Today I will show you the buttonholes; I used the “window” method, explained in a previous article at my blog (read it here). The only difference is that I’ve hand sewn the welts on instead of topstitching them.
The window method always uses a patch to make the “window”, a small rectangle of sheer fabric on the same color as the fashion fabric. It is placed on top of the buttonhole marked set place on the right side. Then a rectangle (the size of the finished buttonhole) is stitched, using a short stitch setting, and then it’s cut (both patch and fabric). The patch fabric is slipped through the resulting hole to the wrong side of the jacket/coat front, and pressed (see the link to the tutorial provided above for more details and pictures). I used black silk organza for the patch, and the resulting “window” is this (right and wrong side):
After stitching both welts together using a long stitch/loose tension setting, I made a few long running stitches using contrasting thread (basting cotton in this case) so I could see the two welt junction and better center it on the buttonhole window:
In the following picture you can see the process of hand sewing the welts to the buttonhole window (take extra care so each stitch goes through all the fabric layers so the resulting welt is sturdy).
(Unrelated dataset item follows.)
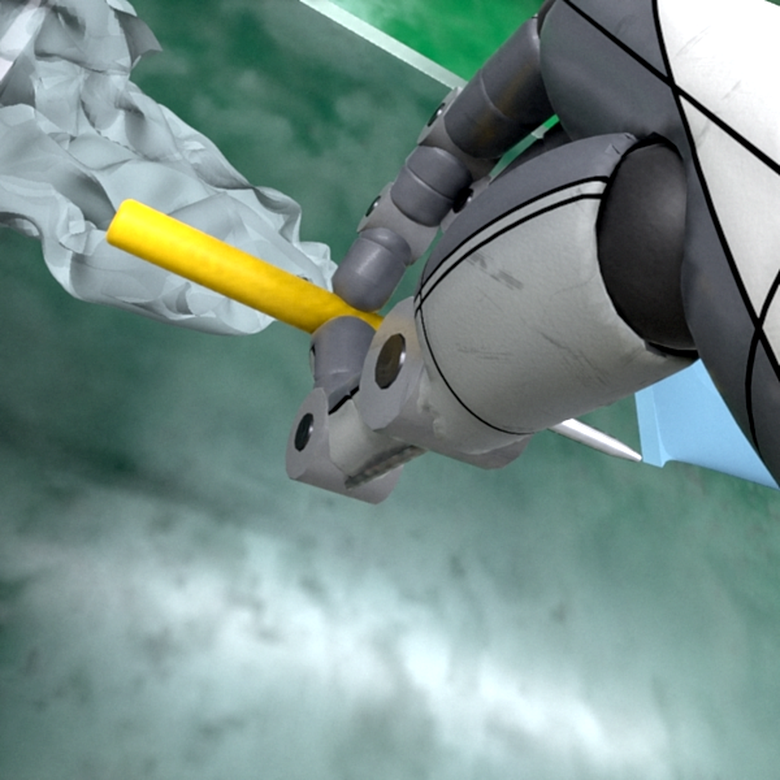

This is how it looks on the wrong side; the canvas will have slightly bigger cut out rectangles at the place of the buttonholes and the allowances you see in the picture will pass through those rectangles when the hymo is set in place on the right front piece. These allowances must be trimmed and graded, and finally tacked down to the hymo. I will share some pictures when I get there.
This is how the buttonhole looks on the right side:
In the meanwhile I’ve started hand sewing the satin tapes around the waist of the coat. I will share pictures when I’m done!